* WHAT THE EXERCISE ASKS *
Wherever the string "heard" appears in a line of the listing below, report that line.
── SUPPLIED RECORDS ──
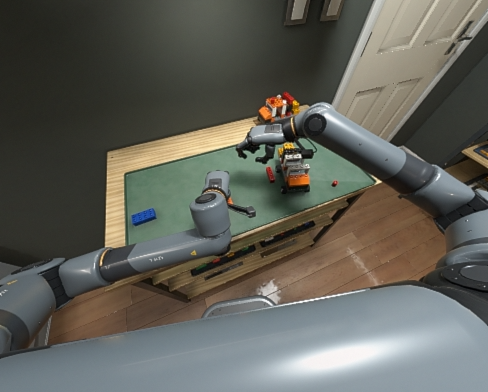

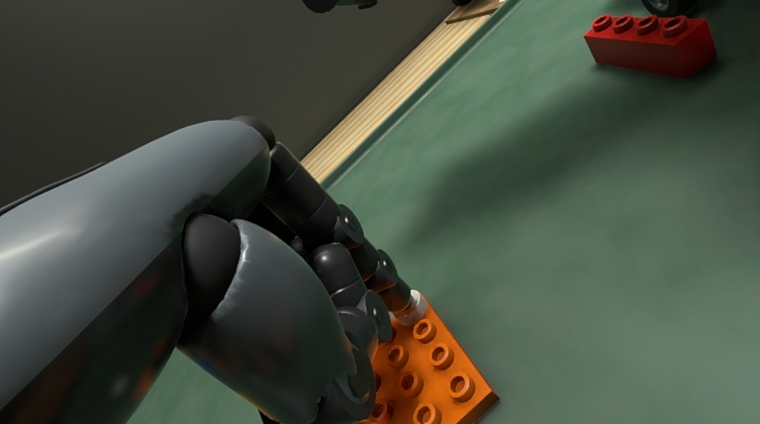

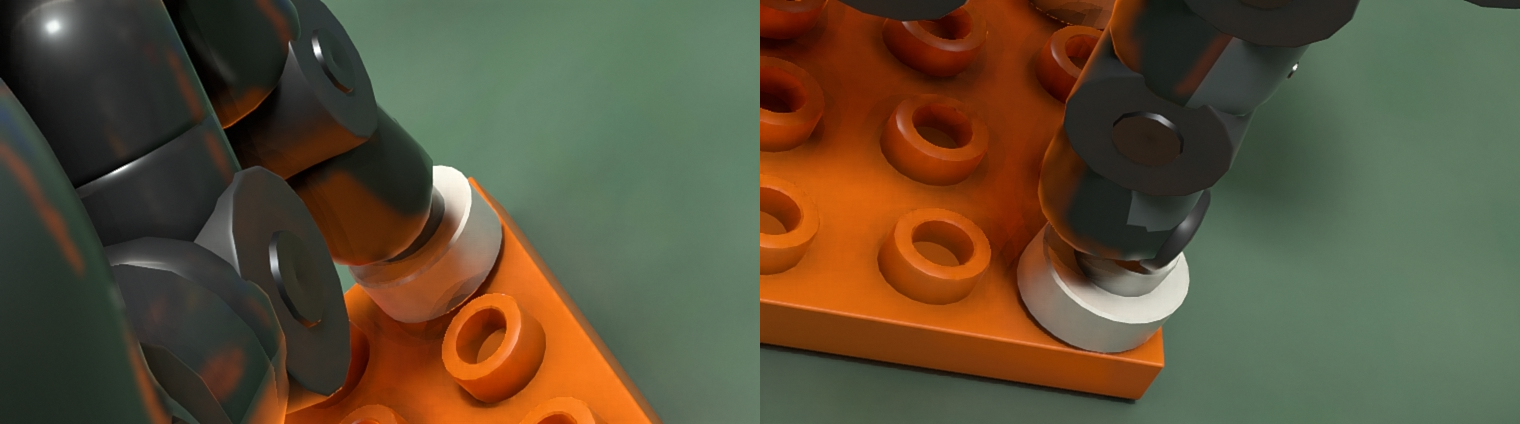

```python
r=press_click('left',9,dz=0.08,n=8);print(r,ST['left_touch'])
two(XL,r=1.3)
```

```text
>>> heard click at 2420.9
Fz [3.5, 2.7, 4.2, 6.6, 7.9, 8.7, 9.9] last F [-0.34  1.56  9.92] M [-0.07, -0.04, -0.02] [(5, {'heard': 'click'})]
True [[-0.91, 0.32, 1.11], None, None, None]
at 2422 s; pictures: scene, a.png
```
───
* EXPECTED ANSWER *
>>> heard click at 2420.9
Fz [3.5, 2.7, 4.2, 6.6, 7.9, 8.7, 9.9] last F [-0.34  1.56  9.92] M [-0.07, -0.04, -0.02] [(5, {'heard': 'click'})]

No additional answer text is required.